Ya se había acostumbrado a hablar en voz baja, con esfuerzo, pero se había acostumbrado. Y había aprendido a no hacerse preguntas, a aceptar que la derrota se cuela en lo hondo, en lo más hondo, sin pedir permiso y sin dar explicaciones. Y tenía hambre, y frío, y le dolían las rodillas, pero no podía parar de reír.
Reía.
Reía porque Elvira, la más pequeña de sus compañeras, había rellenado un guante con garbanzos para hacer la cabeza de un títere, y el peso le impedía manipularlo. Pero no se rendía. Sus dedos diminutos luchaban con el guante de lana, y su voz, aflautada para la ocasión, acompañaba la pantomima para ahuyentar el miedo.
El miedo de Elvira. El miedo de Hortensia. El miedo de las mujeres que compartían la costumbre de hablar en voz baja. El miedo en sus voces. Y el miedo en sus ojos huidizos, para no ver la sangre. Para no ver el miedo, huidizo también, en los ojos de sus familiares.
Era día de visita.
La mujer que iba a morir no sabía que iba a morir.
2. El muñeco de Elvira vuelve a ser guante en su mano derecha. Hortensia lo contempla, sin dejar de acariciarse el vientre y procurando que Elvira no advierta su mirada. Un guante. Un solo guante, un guante diminuto tejido por las manos amorosas de una madre puede convertirse en desconsuelo si no se anda con precaución, si la cautela deja de ser compañera de viaje por un descuido, por un instante, el tiempo suficiente para que un rostro se vuelva, para que unos ojos vean lo que hubiera sido mejor que no vieran.

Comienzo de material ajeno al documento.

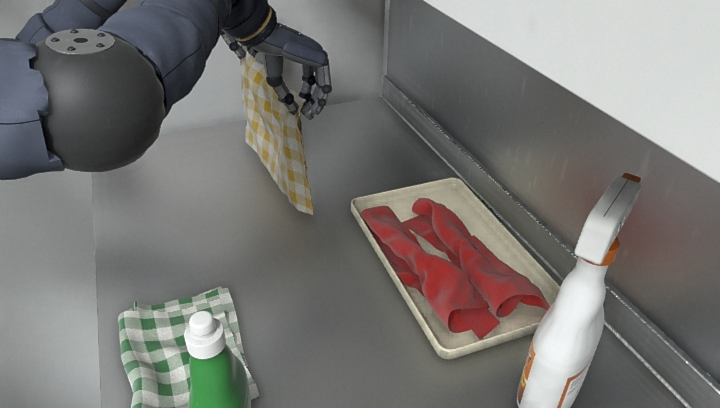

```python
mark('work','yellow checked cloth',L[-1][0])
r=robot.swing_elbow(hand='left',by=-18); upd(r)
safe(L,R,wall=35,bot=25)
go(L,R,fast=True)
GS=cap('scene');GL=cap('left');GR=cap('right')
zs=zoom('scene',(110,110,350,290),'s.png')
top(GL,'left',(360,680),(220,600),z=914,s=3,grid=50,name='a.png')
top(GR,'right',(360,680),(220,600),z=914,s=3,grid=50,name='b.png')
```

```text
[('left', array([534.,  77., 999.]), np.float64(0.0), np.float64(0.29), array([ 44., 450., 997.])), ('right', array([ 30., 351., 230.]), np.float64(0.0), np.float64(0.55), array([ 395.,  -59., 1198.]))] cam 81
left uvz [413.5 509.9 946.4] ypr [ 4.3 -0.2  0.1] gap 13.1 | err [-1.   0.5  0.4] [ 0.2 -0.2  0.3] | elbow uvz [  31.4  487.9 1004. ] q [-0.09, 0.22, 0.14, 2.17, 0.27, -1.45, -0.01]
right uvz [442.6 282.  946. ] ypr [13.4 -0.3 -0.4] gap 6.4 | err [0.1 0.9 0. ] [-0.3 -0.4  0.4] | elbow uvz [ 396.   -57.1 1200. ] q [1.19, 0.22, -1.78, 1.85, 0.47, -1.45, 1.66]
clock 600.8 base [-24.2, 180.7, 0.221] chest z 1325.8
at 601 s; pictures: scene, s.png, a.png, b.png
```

Hortensia se encontraba junto a Elvira en el locutorio, una habitación con un pasillo central flanqueado por vallas tupidas y metálicas. Por el interior del pasillo caminaba una funcionaria vigilando a las internas y a sus familiares. A Elvira la visitaba su abuelo y a Hortensia su hermana, Pepa. Ninguno de los cuatro acertaba a oír nada. Hortensia gesticulaba para que su hermana entendiera que su embarazo no le causaba molestias. Articulaba las palabras precisas, una a una, las justas, despacio, para que Pepa llevara a su marido muchos besos de su parte. Y se abrazaba a sí misma para enviarle un abrazo.
La algarabía de los visitantes no permitía que Hortensia escuchara lo que su hermana se afanaba en decirle. A gritos, Pepa intentaba ponerla al corriente de que aún no habían fijado la fecha de su juicio.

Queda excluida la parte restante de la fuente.